The protestors returned for the opening session - a panel discussion - May 28. Klassen said they were assured they would be given ample time to present their views during a question and answer session. She observed that one of the great ironies of a conference set up to seek peace is that there was a heavy police presence.
The protestors remained quiet for the first 15 minutes, but when the first Iranian panelist got up to speak, the protestors drowned him out with shouting - so the meeting had to be cancelled.
The Iranians were whisked away under police protection. Klassen said they wondered why they had been silenced, since Canada is supposed to be a place of free speech.
Klassen said the Mennonites then "worked hard at engaging the protest ors in conversation" and "that some good engagement happened." She said the organizers were glad that they had met the protestors the previous week, because "we could shake their hands and call them by name. It made conversation possible." All the while, the police looked on nervously - but did not intervene.
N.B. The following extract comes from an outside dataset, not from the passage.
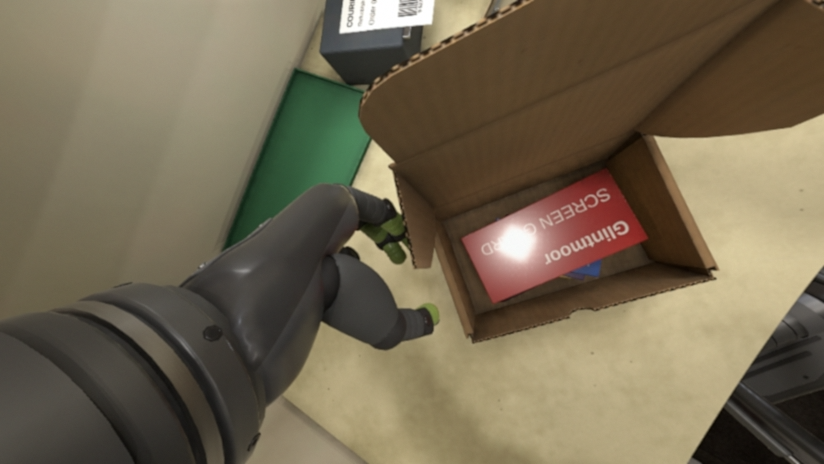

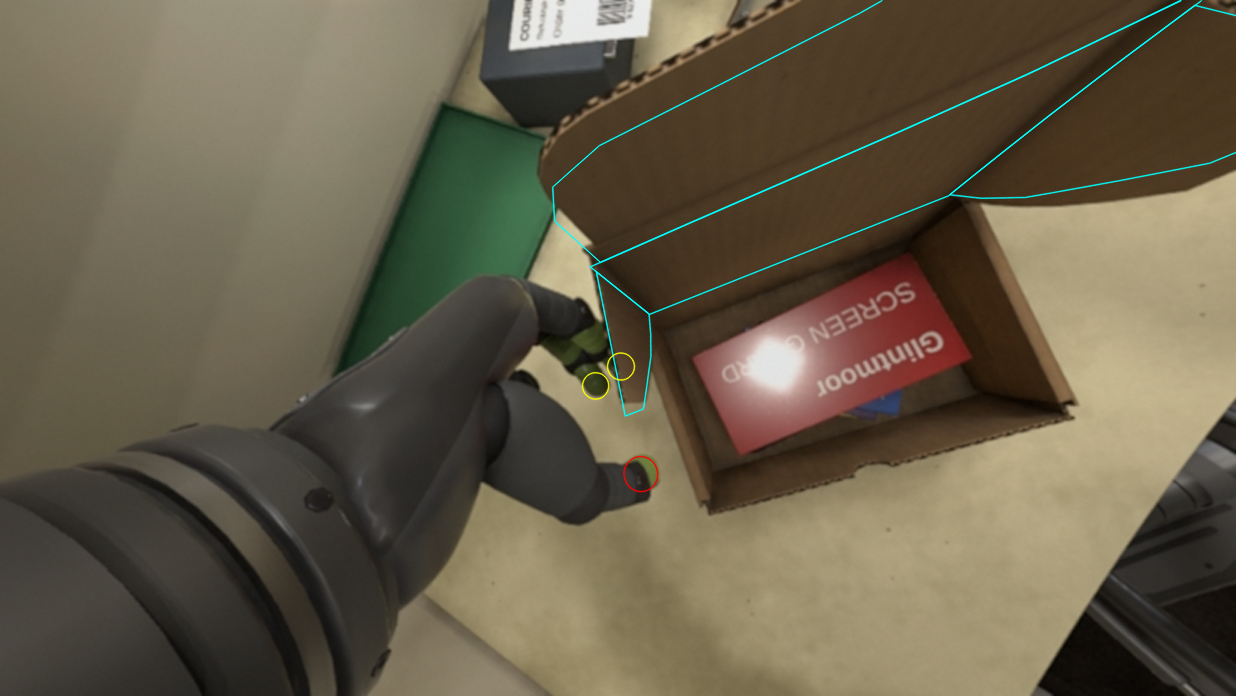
The rest of the academic conference went ahead, but the only other planned public session was cancelled.
Klassen said she was disappointed that "people who came to Canada for freedom didn't allow it here," but added she didn't want to be judgmental. She noted the protestors all had "stories of having suffered in Iran, powerful stories which shouldn't be silenced."
She said the protestors were "speaking out of an experience of deep trauma" and it was "maybe unrealistic to expect that they could listen quietly."
Attempts by BCCN to reach any of the protestors for comment were unsuccessful.